Most superhero shows fall somewhere on the spectrum between “all action” and “all feelings.” Do you, as a viewer, go to the capes-’n-powers well for pure smackdowns and badassery, or for messy moral quandaries and thorny relationship dynamics? If you’re an aficionado of the latter (and you have a high threshold for weird-ass shit), you’re likely already a fan of Netflix’s The Umbrella Academy. Steve Blackman’s adaptation of Gerard Way and Gabriel Bá’s comic-book series is an outlier in the increasingly crowded TV superhero landscape: Amid timey-wimey plot twists, stylishly surreal battles, and a sprawling ensemble, the series devotes the lion’s share of its runtime to the wages of trauma, resentment, and love among one of TV’s most fucked-up families. Oh, and it’s wickedly funny to boot. Now in its third season, The Umbrella Academy has become the cultiest of cult favorites.
The show’s lore is as deep and twisty as the Mississippi, but here are the basics: On a single day in 1989, 43 women across the world experienced spontaneous pregnancies, giving birth to superpowered children. Enigmatic billionaire Reginald Hargreeves (Colm Feore) adopted seven of them, whom he raised (in highly traumatizing fashion) to be a teen crime-fighting team. But after one of them dies young, the ad-hoc family separates, only to be reunited as adults on the occasion of their father’s suicide.
After narrowly subverting an apocalypse of their own making in the second season, the gang winds up time-displaced in 1963 Dallas, where they attempt to prevent the Kennedy assassination. In the season finale, they time-travel back to a present that isn’t their own. Reginald has replaced The Umbrella Academy with The Sparrow Academy, seven (mostly) new superpowered recruits who are a lot more disciplined—and a whole lot nastier—than our beloved antiheroes.
The Umbrella Academy hadn’t quite figured out what kind of show it wanted to be in its first season; but by the second installment, the series was firing on all cylinders. Blackman & Co. tightened up the plotting, and the often icy relationships among the siblings (sometimes with soap opera–level dialogue) gave way to warm, prickly affection. The show also grounded itself in heavy real-world dynamics, particularly when it came to the story of Allison (Emmy Raver-Lampman), the sole Black member of The Umbrellas, as she came up against racism in the 1960s American South and joined the civil-rights movement.
Season three continues to honestly grapple with everything its seven protagonists went through in the past, from Number Five (Aidan Gallagher), a teleporting 58-year-old trapped in the body of a tween, to Diego (David Castañeda), a telekinetic knife-thrower whose on-again, off-again girlfriend Lila (a wonderfully acidic Ritu Arya) follows him into the future with a big surprise in tow. (Klaus, played with chaotic abandon by Robert Sheehan, continues to druggily float above it all.)
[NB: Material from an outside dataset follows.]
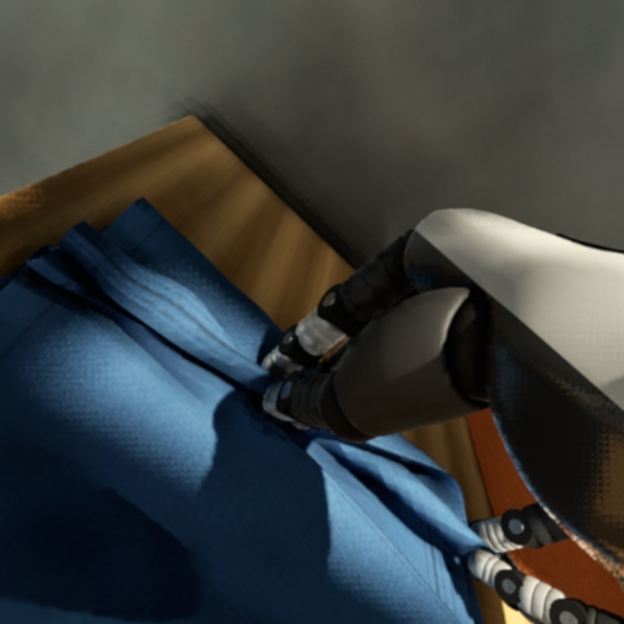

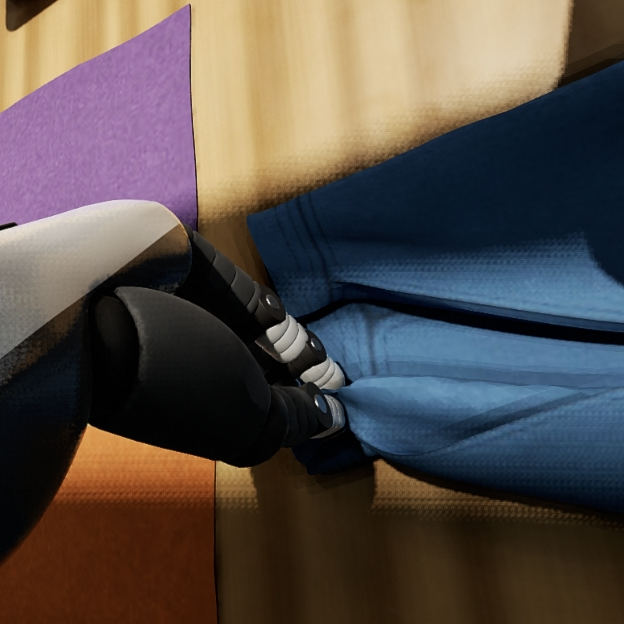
But The Umbrella Academy, vitally, reserves the greatest care for the story of Vanya, played by Oscar nominee Elliot Page. The writers map the actor’s real-life transition onto his character, as the queer awakening he experienced back in the 1960s leads Vanya to becoming Viktor. The show deftly handles the conversations Viktor has with each of his family members about his transition, as well as showcases the way he comes into his own throughout the season. He becomes a wiser, wryer, and more confident person, a far cry from the frustratingly weak and underwritten Vanya we met at the beginning of the series.
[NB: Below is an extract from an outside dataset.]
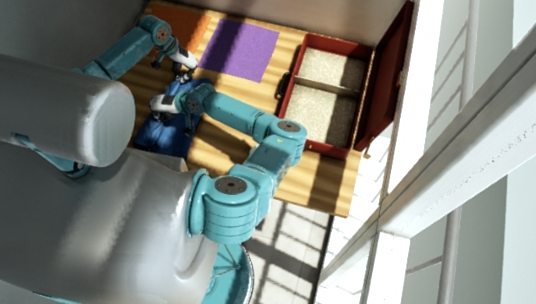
Season three starts out strong, with a rollicking storyline, compelling mysteries, and a handful of killer twists, not to mention three musical montages within the first 15 minutes of episode one. The team also has a compellingly strange new HQ: The Hotel Obsidian, a stylishly anachronistic setting with a production design that falls somewhere between The Overlook and The Grand Budapest. Along the way, The Umbrella Academy tackles themes of parenting, grief, and power with absurdist humor and very real pathos. But don’t worry, there’s also a robot who forms a religion around a radiant black hole, a sentient floating cube named Christopher, and a mysterious man who listens to bee sounds on a Walkman when he needs to chill out.
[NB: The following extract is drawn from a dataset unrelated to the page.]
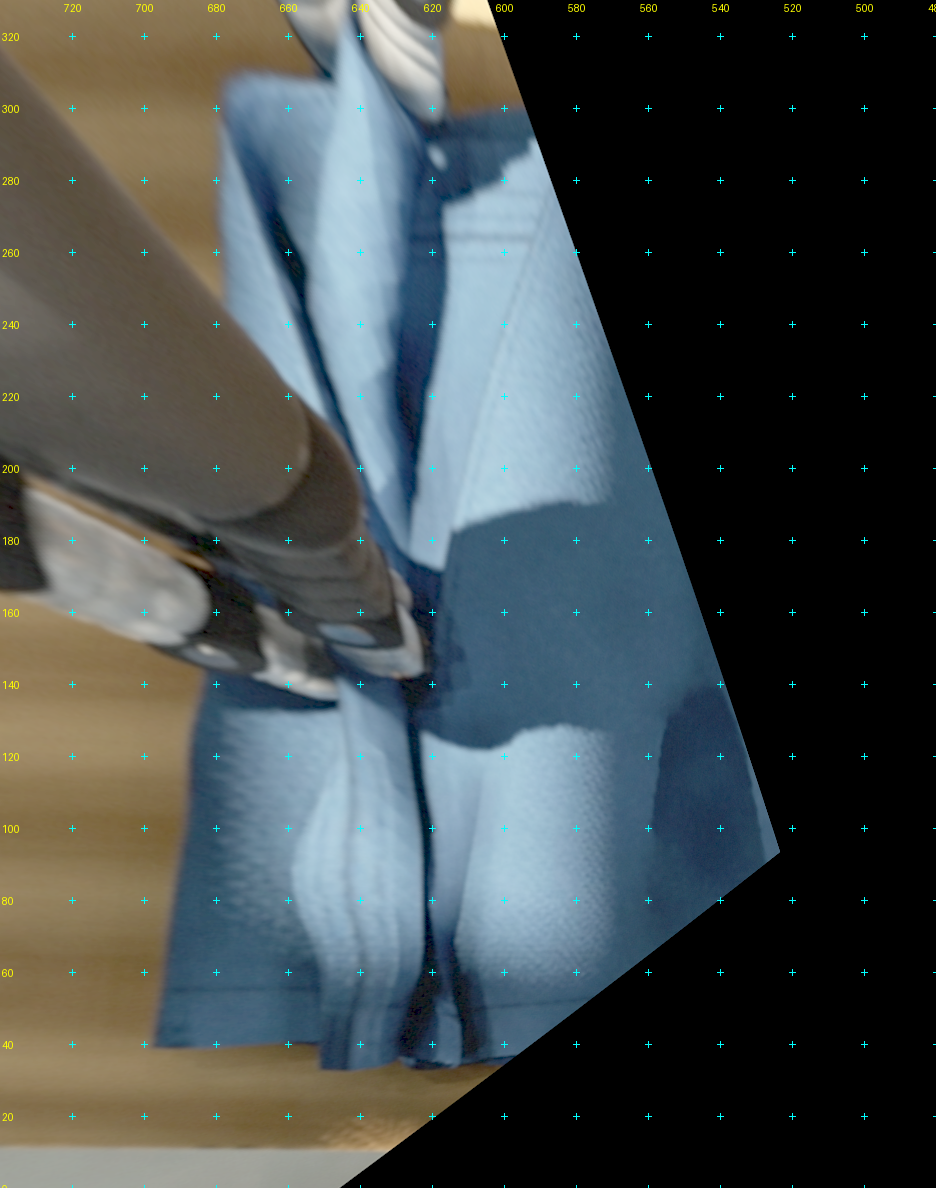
Alas, the proverbial World’s Biggest Ball of Twine (which, yes, Klaus and Five do visit on an impromptu road trip) begins to unravel in the back half of the season. The Umbrella Academy does a heroic job of balancing its massive ensemble—but this time around, it’s a little too big. The members of The Sparrow Academy end up being pretty one-note, and one big romance is way too vanilla for a series this tart.
It all culminates in a season ender that’s somehow both too slow and too fast. The story spins off into abstraction just when it should be hitting bedrock, with repetitive emotional beats giving way to a climax so out there that the stakes don’t even feel like they matter anymore. Despite all that, The Umbrella Academy never stops being a blast—a bright ball of chaos enclosed in a Dyson sphere of hard-won devotion from what Five defines as not so much a family as “an institute for snarky delinquents.”